The pendulum continues to swing. The great debate has and will continue to rage on around the topic of specialization and the game of hockey.
One former pro and longtime coach had this to say about the matter.
“When is enough, enough?”
“Kids now are on the ice almost year-round, working on so called skill development.”
“When do they have time to recharge, time to get stronger, time to let the mind, body and soul recover from a long intense season?
Mind, body and soul. That doesn’t sound like something a hockey player would say, but yet I t’s so true.
“Oh, I’m just going to take a few days off and get back at it.”
That’s a commonly shared phrase around the hockey world. That “default setting” well-rehearsed phrase is being used by younger and younger players, which at the heart of the matter is a massive problem.
Perhaps this hockey lifers next quote is the scariest of all.
“Kids don’t know how to put in hundred percent effort,” they said.
“We get eighty percent of what they have because it’s just another day at the rink just like the last 365 days.”
Everyone realizes specialization is wrong on so many levels, yet the spring and summer sessions have never been busier. By no means is this attack on those programs or any programs, but this is the harsh reality of the game and the athlete.
There’s a fine and very blurred line when it comes to this topic around the game.
Everyone involved has their own unique perspective or view on the matter.
At the end of the day, it’s big business. At the end of the day, parents and players don’t want to be left behind. They don’t want to leave any stone unturned when it comes to reaching their child’s full potential. What about the player? If he or she doesn’t attend off-season workouts/sessions offered will that be held against them.
Does that mean they don’t want it anymore? Does that mean they won’t be considered when tryouts roll around? You see it’s all about development and like I’ve written thousands of times player development is critical, it’s everything really, but at what cost?
Let’s not even go down that hole or bottomless pit, but let’s be real, development opportunities throughout the season are very rare, maybe with the exception of this season given the lack of games played and more practice time due to COVID.
What about the kid rotting away with a bad or subpar coach all season long? Obviously, they need the development opportunities to get better, improve and in many ways get caught up.
The hockey world prides itself on hard work, putting in the extra work or going the extra mile, but how about we leave that up to the kid sometimes.
When it boils right down to it, parents want to give their kid the best chance to make the next level. At the heart of all of this, the instructors or companies offering the enrichment opportunities within the game want to develop kids and make some money at the same time, because obviously that’s their business. Some are truly great at what they do. Are there some programs out there that are money grabs, of course, but for the most part there are some amazing people doing amazing things when it comes to development.

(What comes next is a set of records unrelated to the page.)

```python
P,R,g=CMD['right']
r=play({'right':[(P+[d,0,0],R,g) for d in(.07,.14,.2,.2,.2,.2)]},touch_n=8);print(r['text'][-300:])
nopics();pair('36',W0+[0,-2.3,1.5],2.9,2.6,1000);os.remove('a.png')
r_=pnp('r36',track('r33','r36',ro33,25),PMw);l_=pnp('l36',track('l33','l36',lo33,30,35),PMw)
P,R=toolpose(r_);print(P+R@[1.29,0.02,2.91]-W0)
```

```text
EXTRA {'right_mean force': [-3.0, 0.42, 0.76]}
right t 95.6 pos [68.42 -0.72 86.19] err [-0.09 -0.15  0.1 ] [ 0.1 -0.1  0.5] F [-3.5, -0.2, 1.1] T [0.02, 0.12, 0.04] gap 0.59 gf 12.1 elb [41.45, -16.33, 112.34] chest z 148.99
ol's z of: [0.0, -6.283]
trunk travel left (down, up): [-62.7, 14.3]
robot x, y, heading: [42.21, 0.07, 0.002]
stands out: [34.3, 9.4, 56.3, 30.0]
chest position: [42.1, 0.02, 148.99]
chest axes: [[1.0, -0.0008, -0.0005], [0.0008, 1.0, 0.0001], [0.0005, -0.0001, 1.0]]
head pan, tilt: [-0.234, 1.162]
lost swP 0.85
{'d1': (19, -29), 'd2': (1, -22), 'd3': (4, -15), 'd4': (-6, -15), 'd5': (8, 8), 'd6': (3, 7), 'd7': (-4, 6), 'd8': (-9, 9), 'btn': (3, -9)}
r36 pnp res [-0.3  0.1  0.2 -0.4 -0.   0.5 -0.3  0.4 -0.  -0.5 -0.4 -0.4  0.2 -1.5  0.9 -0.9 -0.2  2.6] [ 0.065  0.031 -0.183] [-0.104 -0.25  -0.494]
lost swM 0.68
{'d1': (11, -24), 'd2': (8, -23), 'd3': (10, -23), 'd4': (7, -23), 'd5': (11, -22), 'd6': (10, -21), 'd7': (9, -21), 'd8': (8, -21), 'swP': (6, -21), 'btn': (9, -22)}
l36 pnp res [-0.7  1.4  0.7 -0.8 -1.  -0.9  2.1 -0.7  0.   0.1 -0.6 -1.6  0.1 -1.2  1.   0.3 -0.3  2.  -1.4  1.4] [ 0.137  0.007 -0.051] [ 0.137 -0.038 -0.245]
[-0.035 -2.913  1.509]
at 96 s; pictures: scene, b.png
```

Nevertheless, the biggest question that remains is what about the player? What about the kid?
Do they have a choice or say in the matter?
What do they really want?
It’s ridiculous to think that really young Pee Wee and Bantam aged kids are playing 12 months a year.

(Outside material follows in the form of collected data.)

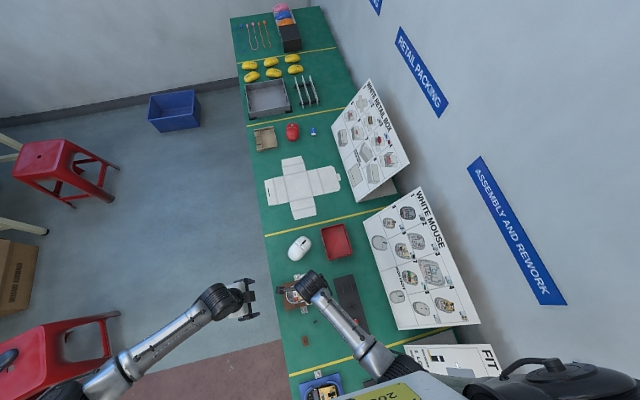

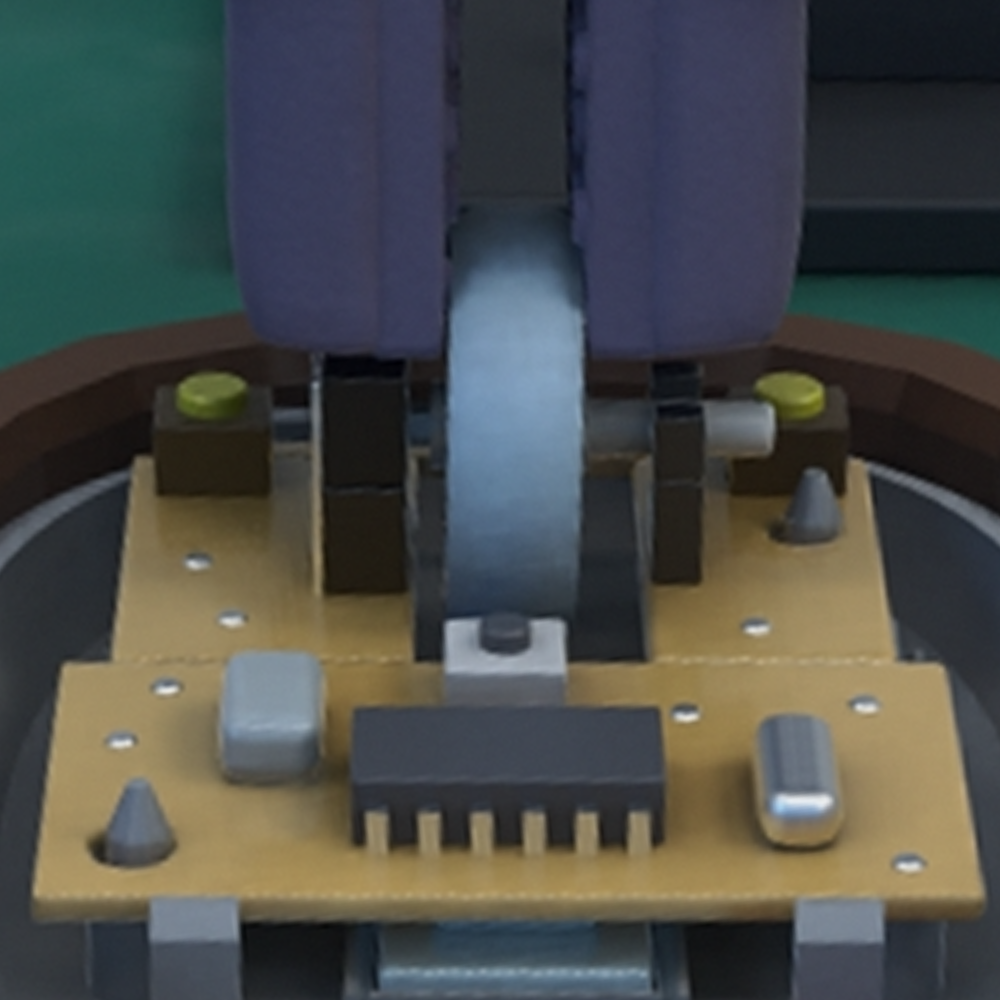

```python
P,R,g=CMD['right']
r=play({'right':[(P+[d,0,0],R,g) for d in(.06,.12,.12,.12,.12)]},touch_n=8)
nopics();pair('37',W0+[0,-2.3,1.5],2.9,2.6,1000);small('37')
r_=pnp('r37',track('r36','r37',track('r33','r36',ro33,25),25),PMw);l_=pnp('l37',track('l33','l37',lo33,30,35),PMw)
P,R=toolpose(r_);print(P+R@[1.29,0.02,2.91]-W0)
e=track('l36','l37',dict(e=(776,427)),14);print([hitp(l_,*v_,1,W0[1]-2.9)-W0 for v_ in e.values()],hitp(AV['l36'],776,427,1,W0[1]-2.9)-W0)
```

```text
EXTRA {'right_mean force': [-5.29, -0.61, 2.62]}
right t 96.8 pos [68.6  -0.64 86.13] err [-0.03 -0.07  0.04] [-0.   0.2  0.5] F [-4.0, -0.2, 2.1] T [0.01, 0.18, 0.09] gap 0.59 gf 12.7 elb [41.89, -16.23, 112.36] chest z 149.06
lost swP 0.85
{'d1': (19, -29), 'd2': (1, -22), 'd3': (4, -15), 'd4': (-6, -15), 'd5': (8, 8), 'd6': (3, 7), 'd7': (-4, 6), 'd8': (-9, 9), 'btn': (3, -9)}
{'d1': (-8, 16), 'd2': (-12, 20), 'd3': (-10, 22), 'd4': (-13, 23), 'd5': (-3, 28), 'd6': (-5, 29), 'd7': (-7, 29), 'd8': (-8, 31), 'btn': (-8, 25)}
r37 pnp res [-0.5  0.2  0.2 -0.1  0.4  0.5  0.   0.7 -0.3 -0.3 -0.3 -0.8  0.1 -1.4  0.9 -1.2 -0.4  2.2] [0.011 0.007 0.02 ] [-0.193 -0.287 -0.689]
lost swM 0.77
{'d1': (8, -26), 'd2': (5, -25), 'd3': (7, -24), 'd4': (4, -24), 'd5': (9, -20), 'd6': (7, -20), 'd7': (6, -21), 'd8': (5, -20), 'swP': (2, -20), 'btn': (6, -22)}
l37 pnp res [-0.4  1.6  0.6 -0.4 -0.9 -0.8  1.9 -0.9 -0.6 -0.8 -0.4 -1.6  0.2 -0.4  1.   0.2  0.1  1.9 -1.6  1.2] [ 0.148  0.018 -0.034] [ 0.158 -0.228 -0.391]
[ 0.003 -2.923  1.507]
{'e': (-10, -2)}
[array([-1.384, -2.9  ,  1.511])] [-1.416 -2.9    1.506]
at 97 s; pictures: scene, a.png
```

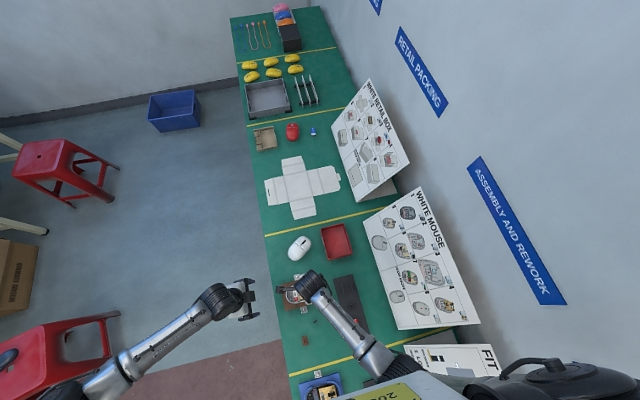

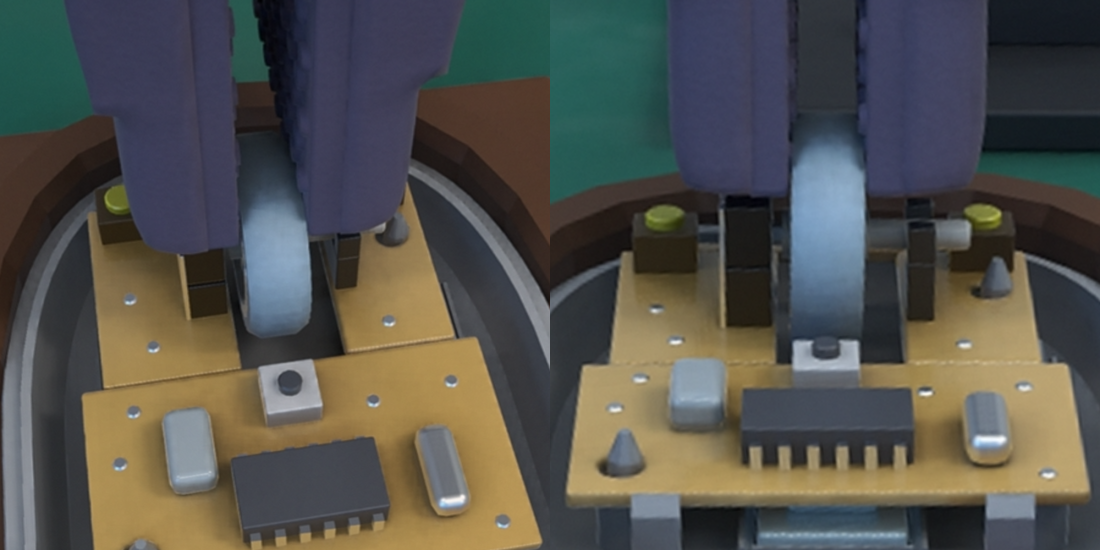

I realize that if they really want it, they should go for it, but who’s going to stop them from training that much? The answer is no body.

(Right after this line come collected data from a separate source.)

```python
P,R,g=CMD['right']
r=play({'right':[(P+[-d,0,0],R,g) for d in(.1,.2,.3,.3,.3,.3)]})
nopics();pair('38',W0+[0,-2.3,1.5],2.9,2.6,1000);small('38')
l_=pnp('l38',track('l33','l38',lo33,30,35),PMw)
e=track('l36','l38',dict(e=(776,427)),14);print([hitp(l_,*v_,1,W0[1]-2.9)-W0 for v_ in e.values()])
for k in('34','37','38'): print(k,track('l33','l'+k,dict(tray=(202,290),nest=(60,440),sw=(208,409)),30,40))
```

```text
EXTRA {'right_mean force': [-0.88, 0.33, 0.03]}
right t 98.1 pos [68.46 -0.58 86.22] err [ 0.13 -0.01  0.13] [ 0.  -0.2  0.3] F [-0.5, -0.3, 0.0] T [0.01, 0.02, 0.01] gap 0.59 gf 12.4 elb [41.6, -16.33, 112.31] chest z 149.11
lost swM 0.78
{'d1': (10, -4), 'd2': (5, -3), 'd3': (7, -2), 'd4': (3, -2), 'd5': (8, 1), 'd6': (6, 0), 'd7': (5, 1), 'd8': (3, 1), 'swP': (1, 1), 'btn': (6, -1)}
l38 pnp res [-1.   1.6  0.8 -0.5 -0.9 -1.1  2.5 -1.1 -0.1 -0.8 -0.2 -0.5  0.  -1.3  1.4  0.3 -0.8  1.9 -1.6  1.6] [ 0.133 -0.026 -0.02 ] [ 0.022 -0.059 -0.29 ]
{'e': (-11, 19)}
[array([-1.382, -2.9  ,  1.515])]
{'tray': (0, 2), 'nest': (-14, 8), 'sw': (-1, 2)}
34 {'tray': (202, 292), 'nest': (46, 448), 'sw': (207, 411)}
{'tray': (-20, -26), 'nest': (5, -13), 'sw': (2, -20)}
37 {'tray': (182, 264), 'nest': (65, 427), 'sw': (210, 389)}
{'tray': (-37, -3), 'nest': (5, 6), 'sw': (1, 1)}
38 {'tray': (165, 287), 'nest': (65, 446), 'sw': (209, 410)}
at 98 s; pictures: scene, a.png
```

The coaches love it, hell they promote it, the parents love it, the development coaches see the gains and pass that a long, but more and more players are getting burnt out.
They might not feel burnt out, but they are. By the time tryouts start for the year, these kids are completely spent and probably nursing some underlying overuse injuries.
Are the players that train all year more motivated or driven than their counterparts?
Are the players that have trained for a few weeks a summer in the gym or on the ice more motivated or driven than their counterparts when tryouts roll around?
I would like to know how the parent, coach, development/skills coach and player would answer those questions.
Now don’t get me wrong, when it comes to Major Junior or the professional ranks, players need to train like hell, they need to work, they need to maintain or improve their fitness. At that time in their lives the game is a way of life, but that still doesn’t mean they don’t need rest. That still doesn’t mean they can’t rest, recharge and find a great balance during their off-season workout/training regime.
The pendulum continues to swing, the great debate rages on.
The search for balance for some is nowhere to be found.
Everyone involved is happy with process, progression and perceived gains, but do they really know where it will end?
It’s that time of the year, it’s the offseaon.